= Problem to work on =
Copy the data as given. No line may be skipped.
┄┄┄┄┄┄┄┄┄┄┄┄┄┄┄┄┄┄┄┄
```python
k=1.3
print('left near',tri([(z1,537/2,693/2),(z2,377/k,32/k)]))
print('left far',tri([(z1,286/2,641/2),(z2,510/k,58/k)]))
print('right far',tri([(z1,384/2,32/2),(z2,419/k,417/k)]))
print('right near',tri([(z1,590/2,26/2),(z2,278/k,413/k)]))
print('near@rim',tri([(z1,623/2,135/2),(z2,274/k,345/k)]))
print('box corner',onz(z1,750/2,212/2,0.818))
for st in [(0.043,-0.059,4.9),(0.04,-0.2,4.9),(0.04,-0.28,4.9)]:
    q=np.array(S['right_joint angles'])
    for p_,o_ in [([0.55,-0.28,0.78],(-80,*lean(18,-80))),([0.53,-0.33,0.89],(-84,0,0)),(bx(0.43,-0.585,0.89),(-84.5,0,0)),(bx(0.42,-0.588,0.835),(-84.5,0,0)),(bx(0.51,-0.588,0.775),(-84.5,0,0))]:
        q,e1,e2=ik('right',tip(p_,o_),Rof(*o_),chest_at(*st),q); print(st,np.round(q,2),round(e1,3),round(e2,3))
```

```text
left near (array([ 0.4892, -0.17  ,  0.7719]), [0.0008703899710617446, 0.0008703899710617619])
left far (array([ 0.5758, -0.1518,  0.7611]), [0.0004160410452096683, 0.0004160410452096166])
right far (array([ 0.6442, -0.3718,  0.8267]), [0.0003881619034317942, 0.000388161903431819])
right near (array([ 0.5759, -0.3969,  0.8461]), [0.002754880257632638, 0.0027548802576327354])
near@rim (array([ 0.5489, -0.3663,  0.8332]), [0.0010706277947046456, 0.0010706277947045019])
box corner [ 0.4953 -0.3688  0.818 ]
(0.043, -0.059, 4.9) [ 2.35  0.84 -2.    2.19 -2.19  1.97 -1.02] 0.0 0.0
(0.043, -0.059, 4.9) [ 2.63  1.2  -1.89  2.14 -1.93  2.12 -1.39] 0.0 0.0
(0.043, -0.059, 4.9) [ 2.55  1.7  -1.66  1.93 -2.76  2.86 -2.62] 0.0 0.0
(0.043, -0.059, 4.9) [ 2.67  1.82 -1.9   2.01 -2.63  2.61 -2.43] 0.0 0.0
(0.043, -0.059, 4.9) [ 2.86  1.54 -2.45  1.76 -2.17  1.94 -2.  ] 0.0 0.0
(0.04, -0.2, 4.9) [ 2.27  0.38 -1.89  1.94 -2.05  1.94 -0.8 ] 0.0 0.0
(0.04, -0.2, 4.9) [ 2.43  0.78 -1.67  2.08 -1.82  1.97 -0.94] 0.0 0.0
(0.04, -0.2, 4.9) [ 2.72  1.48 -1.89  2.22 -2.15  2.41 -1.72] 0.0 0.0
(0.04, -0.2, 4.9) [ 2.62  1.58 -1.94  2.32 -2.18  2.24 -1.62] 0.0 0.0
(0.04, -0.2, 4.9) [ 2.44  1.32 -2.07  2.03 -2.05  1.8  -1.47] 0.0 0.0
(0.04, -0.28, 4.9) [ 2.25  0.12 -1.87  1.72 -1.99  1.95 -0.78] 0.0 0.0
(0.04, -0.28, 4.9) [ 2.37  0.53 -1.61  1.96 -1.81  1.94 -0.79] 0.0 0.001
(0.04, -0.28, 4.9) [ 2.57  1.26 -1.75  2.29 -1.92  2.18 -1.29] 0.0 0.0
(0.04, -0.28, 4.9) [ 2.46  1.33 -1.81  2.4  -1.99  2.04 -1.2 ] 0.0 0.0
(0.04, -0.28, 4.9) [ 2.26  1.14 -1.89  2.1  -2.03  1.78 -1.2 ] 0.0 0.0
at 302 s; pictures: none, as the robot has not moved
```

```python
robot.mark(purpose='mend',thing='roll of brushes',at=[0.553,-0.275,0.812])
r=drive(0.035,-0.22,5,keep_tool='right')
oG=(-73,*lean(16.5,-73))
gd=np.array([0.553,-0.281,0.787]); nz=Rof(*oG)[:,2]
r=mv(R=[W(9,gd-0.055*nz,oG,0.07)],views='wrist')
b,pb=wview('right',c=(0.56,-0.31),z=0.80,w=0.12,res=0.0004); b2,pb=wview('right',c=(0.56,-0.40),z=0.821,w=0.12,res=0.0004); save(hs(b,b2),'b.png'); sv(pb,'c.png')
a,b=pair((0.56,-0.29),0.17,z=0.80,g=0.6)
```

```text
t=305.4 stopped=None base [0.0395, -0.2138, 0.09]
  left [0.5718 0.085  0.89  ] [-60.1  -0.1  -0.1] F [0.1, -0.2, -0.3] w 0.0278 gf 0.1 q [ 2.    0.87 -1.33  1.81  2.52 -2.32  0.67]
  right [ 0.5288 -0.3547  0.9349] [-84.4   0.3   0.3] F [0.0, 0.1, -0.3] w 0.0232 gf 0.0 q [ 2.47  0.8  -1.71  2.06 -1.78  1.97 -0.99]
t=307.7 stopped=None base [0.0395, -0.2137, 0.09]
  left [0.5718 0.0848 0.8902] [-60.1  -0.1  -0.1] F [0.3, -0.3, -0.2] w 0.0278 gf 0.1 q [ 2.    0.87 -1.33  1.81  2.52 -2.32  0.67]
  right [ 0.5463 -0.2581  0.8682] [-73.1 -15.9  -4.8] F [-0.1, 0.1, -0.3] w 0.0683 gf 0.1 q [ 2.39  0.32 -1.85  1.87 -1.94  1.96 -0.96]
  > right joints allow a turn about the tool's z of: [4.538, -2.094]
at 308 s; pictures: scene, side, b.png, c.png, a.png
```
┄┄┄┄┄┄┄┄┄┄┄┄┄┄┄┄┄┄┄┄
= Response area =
```python
k=1.3
print('left near',tri([(z1,537/2,693/2),(z2,377/k,32/k)]))
print('left far',tri([(z1,286/2,641/2),(z2,510/k,58/k)]))
print('right far',tri([(z1,384/2,32/2),(z2,419/k,417/k)]))
print('right near',tri([(z1,590/2,26/2),(z2,278/k,413/k)]))
print('near@rim',tri([(z1,623/2,135/2),(z2,274/k,345/k)]))
print('box corner',onz(z1,750/2,212/2,0.818))
for st in [(0.043,-0.059,4.9),(0.04,-0.2,4.9),(0.04,-0.28,4.9)]:
    q=np.array(S['right_joint angles'])
    for p_,o_ in [([0.55,-0.28,0.78],(-80,*lean(18,-80))),([0.53,-0.33,0.89],(-84,0,0)),(bx(0.43,-0.585,0.89),(-84.5,0,0)),(bx(0.42,-0.588,0.835),(-84.5,0,0)),(bx(0.51,-0.588,0.775),(-84.5,0,0))]:
        q,e1,e2=ik('right',tip(p_,o_),Rof(*o_),chest_at(*st),q); print(st,np.round(q,2),round(e1,3),round(e2,3))
```

```text
left near (array([ 0.4892, -0.17  ,  0.7719]), [0.0008703899710617446, 0.0008703899710617619])
left far (array([ 0.5758, -0.1518,  0.7611]), [0.0004160410452096683, 0.0004160410452096166])
right far (array([ 0.6442, -0.3718,  0.8267]), [0.0003881619034317942, 0.000388161903431819])
right near (array([ 0.5759, -0.3969,  0.8461]), [0.002754880257632638, 0.0027548802576327354])
near@rim (array([ 0.5489, -0.3663,  0.8332]), [0.0010706277947046456, 0.0010706277947045019])
box corner [ 0.4953 -0.3688  0.818 ]
(0.043, -0.059, 4.9) [ 2.35  0.84 -2.    2.19 -2.19  1.97 -1.02] 0.0 0.0
(0.043, -0.059, 4.9) [ 2.63  1.2  -1.89  2.14 -1.93  2.12 -1.39] 0.0 0.0
(0.043, -0.059, 4.9) [ 2.55  1.7  -1.66  1.93 -2.76  2.86 -2.62] 0.0 0.0
(0.043, -0.059, 4.9) [ 2.67  1.82 -1.9   2.01 -2.63  2.61 -2.43] 0.0 0.0
(0.043, -0.059, 4.9) [ 2.86  1.54 -2.45  1.76 -2.17  1.94 -2.  ] 0.0 0.0
(0.04, -0.2, 4.9) [ 2.27  0.38 -1.89  1.94 -2.05  1.94 -0.8 ] 0.0 0.0
(0.04, -0.2, 4.9) [ 2.43  0.78 -1.67  2.08 -1.82  1.97 -0.94] 0.0 0.0
(0.04, -0.2, 4.9) [ 2.72  1.48 -1.89  2.22 -2.15  2.41 -1.72] 0.0 0.0
(0.04, -0.2, 4.9) [ 2.62  1.58 -1.94  2.32 -2.18  2.24 -1.62] 0.0 0.0
(0.04, -0.2, 4.9) [ 2.44  1.32 -2.07  2.03 -2.05  1.8  -1.47] 0.0 0.0
(0.04, -0.28, 4.9) [ 2.25  0.12 -1.87  1.72 -1.99  1.95 -0.78] 0.0 0.0
(0.04, -0.28, 4.9) [ 2.37  0.53 -1.61  1.96 -1.81  1.94 -0.79] 0.0 0.001
(0.04, -0.28, 4.9) [ 2.57  1.26 -1.75  2.29 -1.92  2.18 -1.29] 0.0 0.0
(0.04, -0.28, 4.9) [ 2.46  1.33 -1.81  2.4  -1.99  2.04 -1.2 ] 0.0 0.0
(0.04, -0.28, 4.9) [ 2.26  1.14 -1.89  2.1  -2.03  1.78 -1.2 ] 0.0 0.0
at 302 s; pictures: none, as the robot has not moved
```

```python
robot.mark(purpose='mend',thing='roll of brushes',at=[0.553,-0.275,0.812])
r=drive(0.035,-0.22,5,keep_tool='right')
oG=(-73,*lean(16.5,-73))
gd=np.array([0.553,-0.281,0.787]); nz=Rof(*oG)[:,2]
r=mv(R=[W(9,gd-0.055*nz,oG,0.07)],views='wrist')
b,pb=wview('right',c=(0.56,-0.31),z=0.80,w=0.12,res=0.0004); b2,pb=wview('right',c=(0.56,-0.40),z=0.821,w=0.12,res=0.0004); save(hs(b,b2),'b.png'); sv(pb,'c.png')
a,b=pair((0.56,-0.29),0.17,z=0.80,g=0.6)
```

```text
t=305.4 stopped=None base [0.0395, -0.2138, 0.09]
  left [0.5718 0.085  0.89  ] [-60.1  -0.1  -0.1] F [0.1, -0.2, -0.3] w 0.0278 gf 0.1 q [ 2.    0.87 -1.33  1.81  2.52 -2.32  0.67]
  right [ 0.5288 -0.3547  0.9349] [-84.4   0.3   0.3] F [0.0, 0.1, -0.3] w 0.0232 gf 0.0 q [ 2.47  0.8  -1.71  2.06 -1.78  1.97 -0.99]
t=307.7 stopped=None base [0.0395, -0.2137, 0.09]
  left [0.5718 0.0848 0.8902] [-60.1  -0.1  -0.1] F [0.3, -0.3, -0.2] w 0.0278 gf 0.1 q [ 2.    0.87 -1.33  1.81  2.52 -2.32  0.67]
  right [ 0.5463 -0.2581  0.8682] [-73.1 -15.9  -4.8] F [-0.1, 0.1, -0.3] w 0.0683 gf 0.1 q [ 2.39  0.32 -1.85  1.87 -1.94  1.96 -0.96]
  > right joints allow a turn about the tool's z of: [4.538, -2.094]
at 308 s; pictures: scene, side, b.png, c.png, a.png
```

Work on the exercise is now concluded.